Trevor Duncan has achieved major recognition in two specialized musical fields: in England, as a composer of light music, he has had few peers since the 1950s, and as a film composer, despite the fact that his work has been limited to a relative handful of features, some of his music is known internationally. Born Leonard Charles Trebilco in London in 1924, he showed a special aptitude for music as a boy, but avoided formal music training almost entirely. He took courses in violin, harmony, and counterpoint, but found his true education in the act of playing music and writing it. He joined the BBC briefly, in 1942, but was soon serving as a radio operator in the Royal Air Force, playing in dance bands in his off-duty time. He rejoined the BBC in 1947 as an engineer and within a couple of years, he was experimenting with orchestration and started to compose. One of those who most encouraged him in this effort by using some of his early work was bandleader and radio personality Ray Martin.

He wanted to compose professionally, but discovered that the BBC's regulations virtually precluded employees from getting their music put on the air. Not willing to give up his day job, he began writing music for newsreels and motion pictures under the pseudonym Trevor Duncan. He was fortunate enough sell his first two compositions, "Vision in Velvet" and "High Heels," to Boosey & Hawkes, the renowned music publishing house. "High Heels," in particular, was widely played over the radio and was recorded commercially by Sidney Torch and Duncan began writing more material, much of which proved popular with producers and audiences alike. By 1954, with his music activities becoming more lucrative than his BBC job -- and with the latter becoming a drag on his ability to place music on the BBC -- he was forced to give up his radio position.
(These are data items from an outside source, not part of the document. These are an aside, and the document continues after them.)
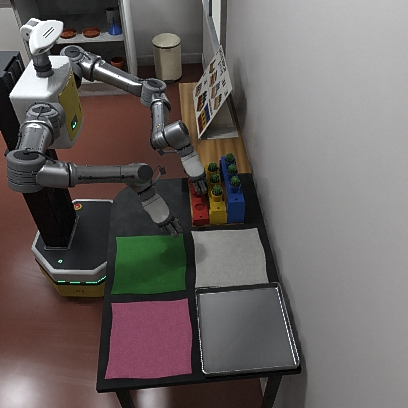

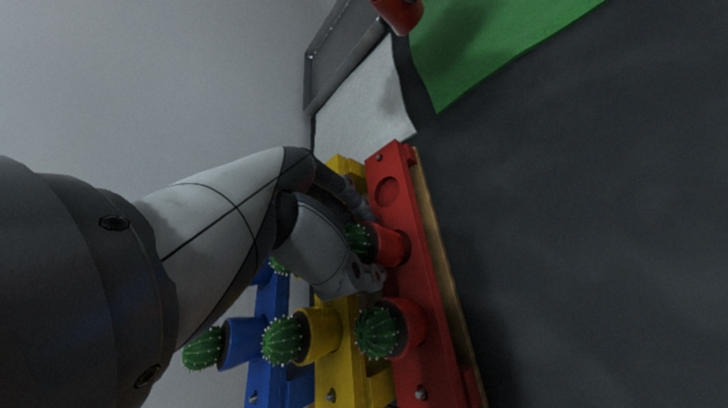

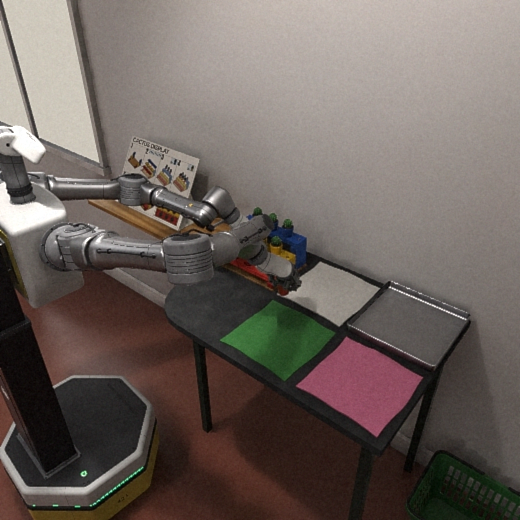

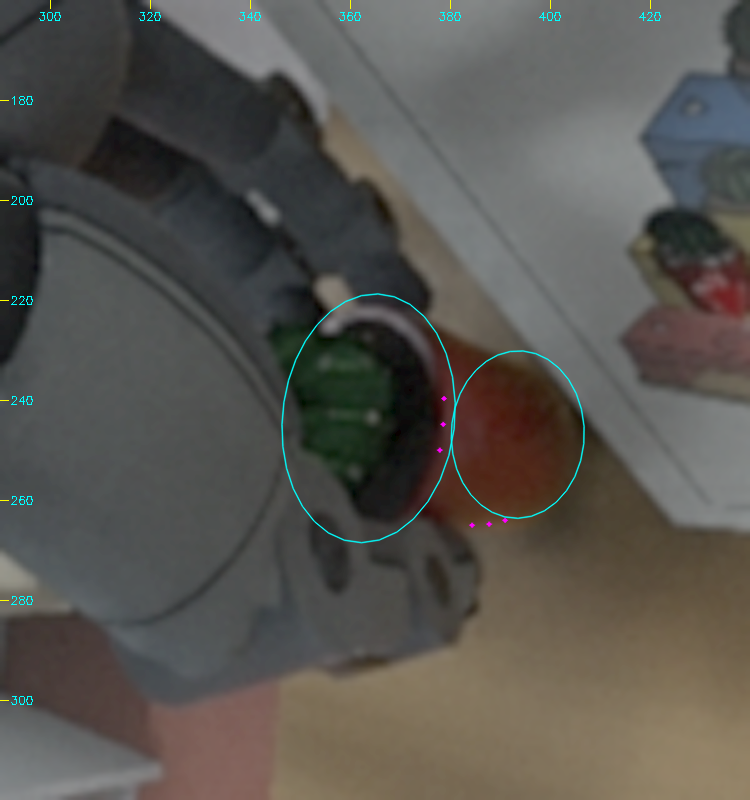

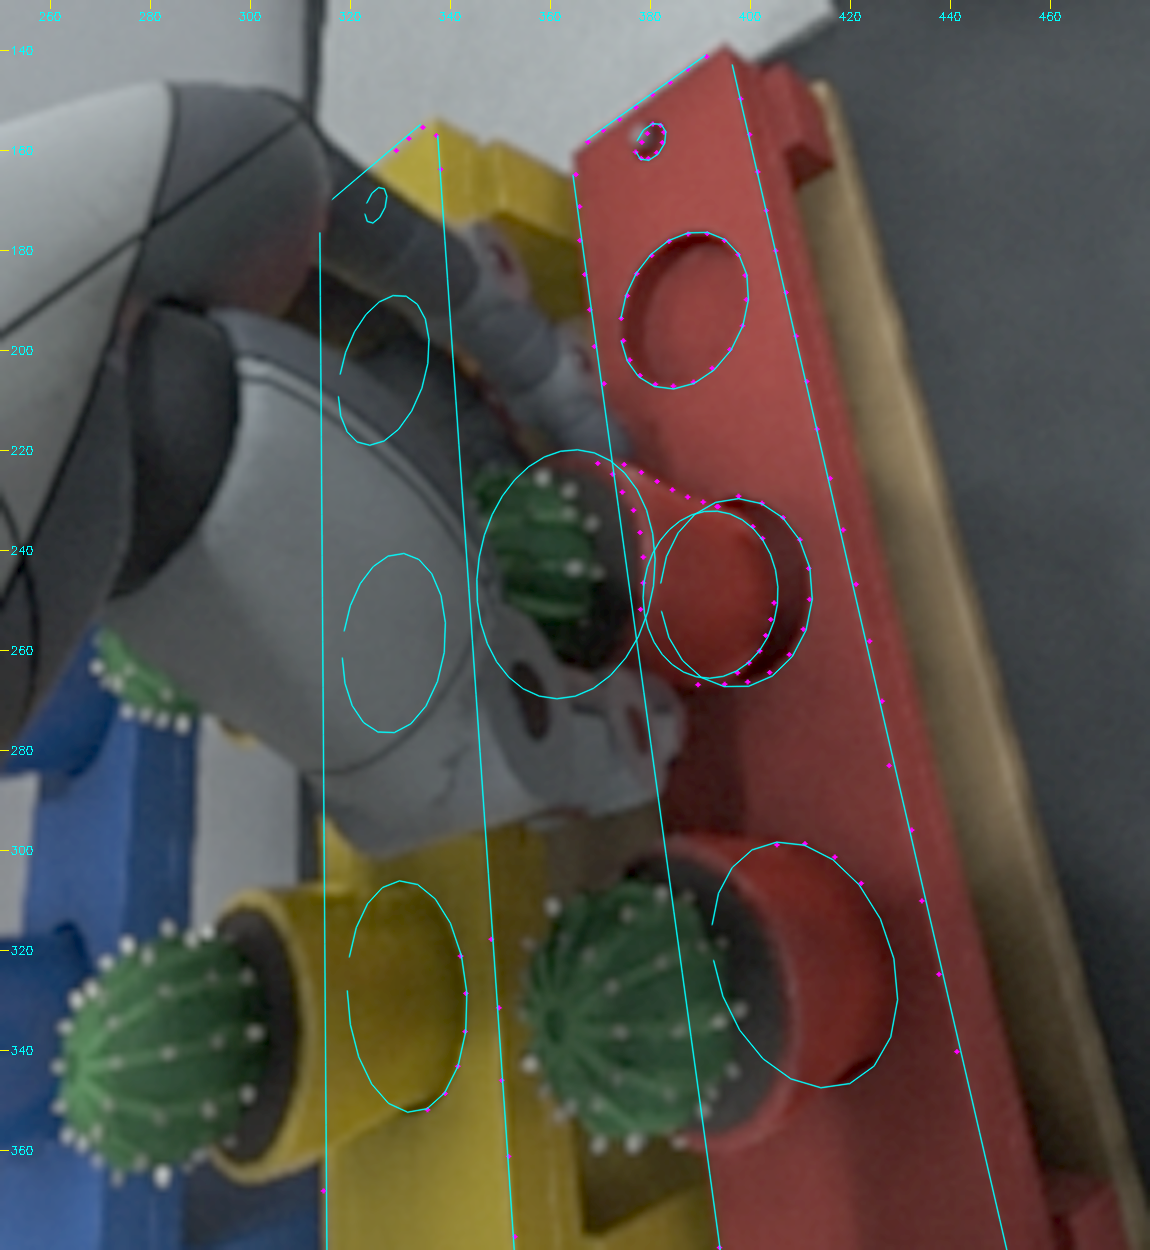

By the end of the 1950s, Duncan was one of the most popular composers of light music in England and regarded by many as the natural successor to such figures as the renowned Eric Coates. He was writing music for movies, as well as for television and radio, and two of his compositions from 1959, "The Girl From Corsica" and the "March" from his "Little Suite." These became fixtures in British popular culture thanks to heavy radio and television exposure, with the former also becoming a hit record in a version conducted by Ron Goodwin, who has since re-recorded it several times, both compositions being well-represented in the British CD catalog. Duncan was a household name in England as the 1950s drew to a close, but was little recognized in America. This was to change somewhat in the decades to come through an improbable sequence of events during the mid- to late '50s. A little-known low-budget producer/director and writer named Edward D. Wood Jr. was putting together a movie about aliens reanimating corpses as part of a plan to destroy humankind and he had hired a music director named Gordon Zahler to assemble a score. Zahler auditioned pre-recorded material from a multitude of sources and settled on a pastiche music track that swelled, groaned, and surged in all of the right spots on the screen. The movie was eventually released as Plan 9 From Outer Space, and the main theme for the film and the underscoring of some of its eerier moments was a Duncan composition called "Grip of the Law."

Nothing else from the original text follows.